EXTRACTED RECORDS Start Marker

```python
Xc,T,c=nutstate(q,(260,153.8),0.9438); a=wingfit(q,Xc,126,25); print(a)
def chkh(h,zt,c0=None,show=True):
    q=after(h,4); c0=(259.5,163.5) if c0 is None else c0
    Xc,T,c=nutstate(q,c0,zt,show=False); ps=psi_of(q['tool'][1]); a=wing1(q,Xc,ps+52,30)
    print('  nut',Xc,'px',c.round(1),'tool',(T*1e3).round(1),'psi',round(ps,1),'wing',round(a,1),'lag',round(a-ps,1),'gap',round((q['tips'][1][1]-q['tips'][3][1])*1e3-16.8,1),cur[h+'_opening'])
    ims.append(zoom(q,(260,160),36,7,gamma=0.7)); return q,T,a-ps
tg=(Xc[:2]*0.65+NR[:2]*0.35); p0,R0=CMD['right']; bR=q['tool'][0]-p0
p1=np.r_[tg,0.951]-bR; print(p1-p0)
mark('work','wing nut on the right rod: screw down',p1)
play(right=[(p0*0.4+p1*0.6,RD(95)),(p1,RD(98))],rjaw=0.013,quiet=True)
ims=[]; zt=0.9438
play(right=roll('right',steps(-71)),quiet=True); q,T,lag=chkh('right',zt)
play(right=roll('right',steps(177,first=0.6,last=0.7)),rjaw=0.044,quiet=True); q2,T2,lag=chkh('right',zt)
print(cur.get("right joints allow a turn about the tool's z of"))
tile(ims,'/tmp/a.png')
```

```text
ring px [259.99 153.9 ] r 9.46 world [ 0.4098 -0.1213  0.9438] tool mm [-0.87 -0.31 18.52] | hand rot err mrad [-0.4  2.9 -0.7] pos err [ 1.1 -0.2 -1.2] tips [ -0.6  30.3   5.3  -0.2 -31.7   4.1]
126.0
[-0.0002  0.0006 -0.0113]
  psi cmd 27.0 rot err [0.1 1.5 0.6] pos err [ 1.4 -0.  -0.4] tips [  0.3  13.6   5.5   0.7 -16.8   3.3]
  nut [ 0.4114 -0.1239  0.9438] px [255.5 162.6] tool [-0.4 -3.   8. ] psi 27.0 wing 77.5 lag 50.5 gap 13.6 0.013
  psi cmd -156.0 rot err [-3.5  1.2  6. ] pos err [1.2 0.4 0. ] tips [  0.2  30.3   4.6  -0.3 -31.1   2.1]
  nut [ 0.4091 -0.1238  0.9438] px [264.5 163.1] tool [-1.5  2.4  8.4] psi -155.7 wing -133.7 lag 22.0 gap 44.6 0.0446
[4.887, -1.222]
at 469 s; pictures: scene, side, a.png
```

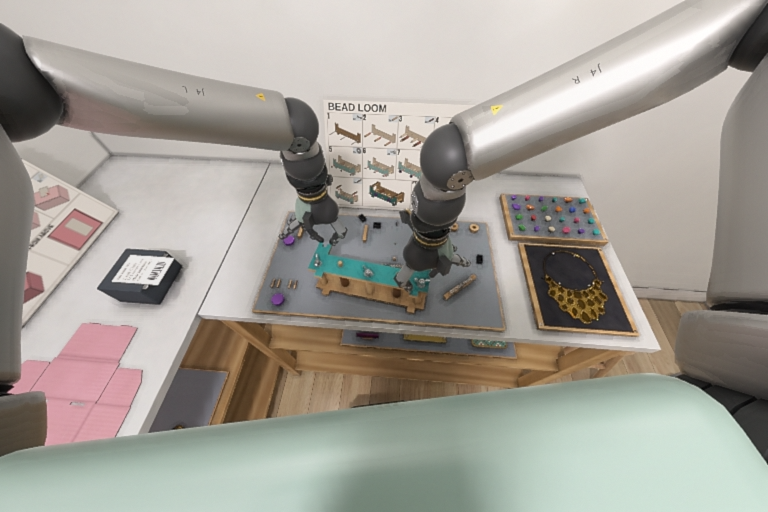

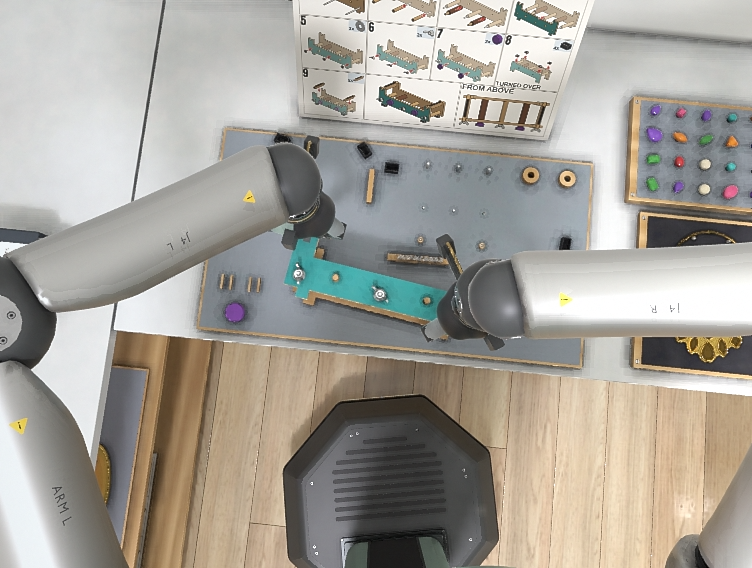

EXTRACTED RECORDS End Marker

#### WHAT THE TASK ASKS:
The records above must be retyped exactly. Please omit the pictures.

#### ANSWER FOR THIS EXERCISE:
```python
Xc,T,c=nutstate(q,(260,153.8),0.9438); a=wingfit(q,Xc,126,25); print(a)
def chkh(h,zt,c0=None,show=True):
    q=after(h,4); c0=(259.5,163.5) if c0 is None else c0
    Xc,T,c=nutstate(q,c0,zt,show=False); ps=psi_of(q['tool'][1]); a=wing1(q,Xc,ps+52,30)
    print('  nut',Xc,'px',c.round(1),'tool',(T*1e3).round(1),'psi',round(ps,1),'wing',round(a,1),'lag',round(a-ps,1),'gap',round((q['tips'][1][1]-q['tips'][3][1])*1e3-16.8,1),cur[h+'_opening'])
    ims.append(zoom(q,(260,160),36,7,gamma=0.7)); return q,T,a-ps
tg=(Xc[:2]*0.65+NR[:2]*0.35); p0,R0=CMD['right']; bR=q['tool'][0]-p0
p1=np.r_[tg,0.951]-bR; print(p1-p0)
mark('work','wing nut on the right rod: screw down',p1)
play(right=[(p0*0.4+p1*0.6,RD(95)),(p1,RD(98))],rjaw=0.013,quiet=True)
ims=[]; zt=0.9438
play(right=roll('right',steps(-71)),quiet=True); q,T,lag=chkh('right',zt)
play(right=roll('right',steps(177,first=0.6,last=0.7)),rjaw=0.044,quiet=True); q2,T2,lag=chkh('right',zt)
print(cur.get("right joints allow a turn about the tool's z of"))
tile(ims,'/tmp/a.png')
```

```text
ring px [259.99 153.9 ] r 9.46 world [ 0.4098 -0.1213  0.9438] tool mm [-0.87 -0.31 18.52] | hand rot err mrad [-0.4  2.9 -0.7] pos err [ 1.1 -0.2 -1.2] tips [ -0.6  30.3   5.3  -0.2 -31.7   4.1]
126.0
[-0.0002  0.0006 -0.0113]
  psi cmd 27.0 rot err [0.1 1.5 0.6] pos err [ 1.4 -0.  -0.4] tips [  0.3  13.6   5.5   0.7 -16.8   3.3]
  nut [ 0.4114 -0.1239  0.9438] px [255.5 162.6] tool [-0.4 -3.   8. ] psi 27.0 wing 77.5 lag 50.5 gap 13.6 0.013
  psi cmd -156.0 rot err [-3.5  1.2  6. ] pos err [1.2 0.4 0. ] tips [  0.2  30.3   4.6  -0.3 -31.1   2.1]
  nut [ 0.4091 -0.1238  0.9438] px [264.5 163.1] tool [-1.5  2.4  8.4] psi -155.7 wing -133.7 lag 22.0 gap 44.6 0.0446
[4.887, -1.222]
at 469 s; pictures: scene, side, a.png
```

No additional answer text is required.